Vários relatos apontam que os locais mais badalados da cidade já foram o Restaurante Colonial, onde já funcionou uma danceteria, a Associação Atlética Banco do Brasil/A.AB.B., o Amazônia Clube – que primeiramente era a sede do Centro de Tradições Gaúchas/CTG, e os bailes do Rio Preto. O Restaurante Colonial era a danceteria elitizada da cidade. Havia também o primeiro cinema, o Cine-Teatro Amazônas, do qual há um relato inusitado colhido através de uma entrevista anônima. “O cinema era no estacionamento do [mercado] Machado do centro. Quando chovia, a água vinha até a metade das cadeiras. E vinha vindo barata! Que lugar triste! Mas só tinha aquilo, fazer o quê! Fita que quebrava, até emendar...”, revelou.
Em Sinop, o Parque Florestal foi lugar onde as pessoas iam visitar não apenas para tirar foto. Conforme um relato, ele poderia ser utilizado para passar o fim de semana. “Tinha que fazer uma ficha, reservava um local, se autorizava, trazia a churrasqueira, jogava baralho debaixo da sombra. Havia conferência ao final”, relembrou.
O autor deste trabalho lembra dos bailes promovidos no Parque, que fazia um barulho possível de se escutar há centenas de metros do local que emitia o som. E também, na represa do Parque Florestal, que já foi permitido banho, em uma água propícia a levar para casa o “pano branco” na pele do banhista. Por falta de segurança, havia afogamentos com certa frequência. E para “resolver” o problema, a Prefeitura proibiu o banho.

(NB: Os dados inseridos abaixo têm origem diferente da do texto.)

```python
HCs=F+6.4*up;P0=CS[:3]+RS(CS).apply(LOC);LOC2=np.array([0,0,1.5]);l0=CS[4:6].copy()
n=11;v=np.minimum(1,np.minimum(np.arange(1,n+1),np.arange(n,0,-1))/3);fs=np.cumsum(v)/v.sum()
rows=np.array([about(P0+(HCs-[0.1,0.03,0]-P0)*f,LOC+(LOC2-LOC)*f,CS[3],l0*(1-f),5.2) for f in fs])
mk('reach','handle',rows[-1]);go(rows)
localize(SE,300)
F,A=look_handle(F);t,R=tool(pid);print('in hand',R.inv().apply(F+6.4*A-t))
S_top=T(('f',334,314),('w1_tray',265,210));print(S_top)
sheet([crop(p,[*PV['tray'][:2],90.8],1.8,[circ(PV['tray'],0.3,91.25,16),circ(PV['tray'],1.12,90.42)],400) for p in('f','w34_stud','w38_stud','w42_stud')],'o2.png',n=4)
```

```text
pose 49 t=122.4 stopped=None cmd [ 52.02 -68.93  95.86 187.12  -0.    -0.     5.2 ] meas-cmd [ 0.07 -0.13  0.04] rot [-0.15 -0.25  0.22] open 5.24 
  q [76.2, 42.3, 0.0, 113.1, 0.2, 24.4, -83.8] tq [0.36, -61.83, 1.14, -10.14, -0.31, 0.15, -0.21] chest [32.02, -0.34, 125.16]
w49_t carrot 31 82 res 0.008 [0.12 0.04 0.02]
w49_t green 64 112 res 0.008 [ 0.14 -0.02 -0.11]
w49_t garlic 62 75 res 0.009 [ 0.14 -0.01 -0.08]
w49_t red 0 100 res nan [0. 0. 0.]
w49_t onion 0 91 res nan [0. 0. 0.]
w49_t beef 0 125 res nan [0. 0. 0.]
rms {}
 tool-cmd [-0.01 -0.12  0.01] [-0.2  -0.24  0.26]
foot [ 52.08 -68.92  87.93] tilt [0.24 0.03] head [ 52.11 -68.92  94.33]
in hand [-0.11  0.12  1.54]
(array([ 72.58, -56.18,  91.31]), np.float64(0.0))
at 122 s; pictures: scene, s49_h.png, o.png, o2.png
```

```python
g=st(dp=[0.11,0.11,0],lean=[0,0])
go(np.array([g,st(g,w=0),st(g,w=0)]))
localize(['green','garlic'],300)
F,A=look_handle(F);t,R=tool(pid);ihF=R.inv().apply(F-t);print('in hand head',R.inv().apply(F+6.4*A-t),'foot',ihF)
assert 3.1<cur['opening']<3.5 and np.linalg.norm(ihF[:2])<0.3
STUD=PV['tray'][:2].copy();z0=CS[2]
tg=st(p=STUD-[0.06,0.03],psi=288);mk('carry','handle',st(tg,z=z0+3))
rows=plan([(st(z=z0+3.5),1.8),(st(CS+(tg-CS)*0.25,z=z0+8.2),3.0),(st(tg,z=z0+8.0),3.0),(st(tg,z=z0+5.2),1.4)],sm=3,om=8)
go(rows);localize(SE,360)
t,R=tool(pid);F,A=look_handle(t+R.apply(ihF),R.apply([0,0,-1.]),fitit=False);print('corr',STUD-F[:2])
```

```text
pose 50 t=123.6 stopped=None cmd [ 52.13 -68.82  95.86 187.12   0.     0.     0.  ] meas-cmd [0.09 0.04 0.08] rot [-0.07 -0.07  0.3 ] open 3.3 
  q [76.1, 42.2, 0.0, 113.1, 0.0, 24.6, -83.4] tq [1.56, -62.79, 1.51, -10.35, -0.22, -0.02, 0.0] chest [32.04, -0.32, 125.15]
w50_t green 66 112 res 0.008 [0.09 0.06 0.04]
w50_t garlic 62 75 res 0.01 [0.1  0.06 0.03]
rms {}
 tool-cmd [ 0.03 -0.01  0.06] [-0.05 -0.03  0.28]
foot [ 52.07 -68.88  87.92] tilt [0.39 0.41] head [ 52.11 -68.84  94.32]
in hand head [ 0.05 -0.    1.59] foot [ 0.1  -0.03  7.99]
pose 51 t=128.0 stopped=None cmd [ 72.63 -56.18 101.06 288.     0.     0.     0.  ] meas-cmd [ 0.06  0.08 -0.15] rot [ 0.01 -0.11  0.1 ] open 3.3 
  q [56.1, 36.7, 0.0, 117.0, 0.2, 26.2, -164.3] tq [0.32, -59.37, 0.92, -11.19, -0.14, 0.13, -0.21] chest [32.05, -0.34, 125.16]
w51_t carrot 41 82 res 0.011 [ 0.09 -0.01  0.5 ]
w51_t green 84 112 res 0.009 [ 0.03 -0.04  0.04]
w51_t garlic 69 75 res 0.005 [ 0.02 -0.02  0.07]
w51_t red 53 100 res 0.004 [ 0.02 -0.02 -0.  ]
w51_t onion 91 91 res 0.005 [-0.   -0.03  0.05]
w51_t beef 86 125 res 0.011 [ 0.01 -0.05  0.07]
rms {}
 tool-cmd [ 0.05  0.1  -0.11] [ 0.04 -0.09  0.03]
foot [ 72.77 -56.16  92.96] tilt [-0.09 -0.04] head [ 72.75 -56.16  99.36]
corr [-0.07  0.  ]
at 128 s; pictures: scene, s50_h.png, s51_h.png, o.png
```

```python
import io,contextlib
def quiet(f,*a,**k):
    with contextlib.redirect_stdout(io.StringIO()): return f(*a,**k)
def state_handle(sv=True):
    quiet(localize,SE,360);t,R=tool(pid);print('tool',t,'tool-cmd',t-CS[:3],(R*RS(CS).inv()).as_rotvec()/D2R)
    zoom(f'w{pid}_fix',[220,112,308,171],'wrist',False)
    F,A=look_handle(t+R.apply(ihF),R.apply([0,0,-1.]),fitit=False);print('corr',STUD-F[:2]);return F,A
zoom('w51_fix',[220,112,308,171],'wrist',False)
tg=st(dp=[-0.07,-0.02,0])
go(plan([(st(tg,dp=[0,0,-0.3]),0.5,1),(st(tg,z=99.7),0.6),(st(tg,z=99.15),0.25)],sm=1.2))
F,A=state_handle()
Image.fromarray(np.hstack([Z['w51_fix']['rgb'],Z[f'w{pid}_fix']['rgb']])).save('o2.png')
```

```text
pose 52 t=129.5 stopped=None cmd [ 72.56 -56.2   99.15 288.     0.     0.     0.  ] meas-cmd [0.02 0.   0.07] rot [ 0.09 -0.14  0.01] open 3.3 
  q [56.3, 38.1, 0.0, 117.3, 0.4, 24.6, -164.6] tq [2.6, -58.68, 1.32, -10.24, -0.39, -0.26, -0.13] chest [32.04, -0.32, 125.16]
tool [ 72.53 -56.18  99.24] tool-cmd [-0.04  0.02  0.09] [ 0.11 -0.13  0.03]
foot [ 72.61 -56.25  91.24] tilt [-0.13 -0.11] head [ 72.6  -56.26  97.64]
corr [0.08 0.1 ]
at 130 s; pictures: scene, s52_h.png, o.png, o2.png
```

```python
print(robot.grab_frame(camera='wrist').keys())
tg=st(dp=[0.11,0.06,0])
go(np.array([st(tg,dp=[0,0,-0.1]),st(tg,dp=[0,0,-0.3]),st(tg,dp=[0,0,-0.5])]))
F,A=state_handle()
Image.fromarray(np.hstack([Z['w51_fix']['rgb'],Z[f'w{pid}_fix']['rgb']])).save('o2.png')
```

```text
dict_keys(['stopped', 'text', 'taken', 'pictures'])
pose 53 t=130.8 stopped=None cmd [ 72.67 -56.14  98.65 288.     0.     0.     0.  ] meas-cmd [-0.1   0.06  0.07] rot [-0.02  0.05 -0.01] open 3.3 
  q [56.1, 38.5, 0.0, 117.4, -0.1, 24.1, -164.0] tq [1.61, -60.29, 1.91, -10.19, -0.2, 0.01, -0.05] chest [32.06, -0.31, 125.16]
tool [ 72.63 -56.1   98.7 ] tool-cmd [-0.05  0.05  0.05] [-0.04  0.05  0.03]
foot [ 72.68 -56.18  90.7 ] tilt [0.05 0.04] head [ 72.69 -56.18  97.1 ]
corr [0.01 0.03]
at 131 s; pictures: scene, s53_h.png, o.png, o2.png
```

A prática da proibição da frequência de um local público, por causa da omissão dos cuidados do serviço público, possui outros exemplos em Sinop, como a antiga praça União, na avenida dos Jequitibás, que foi cercada para proibir a presença dos “maus cidadãos”; logo, tirou esse espaço público da população. Esse fato também lembra a lógica de certas escolas que, ao receber novos computadores com acesso à internet para o uso dos alunos, preferiam deixar a sala de informática fechada, para os alunos não estragarem os equipamentos. É uma lógica covarde!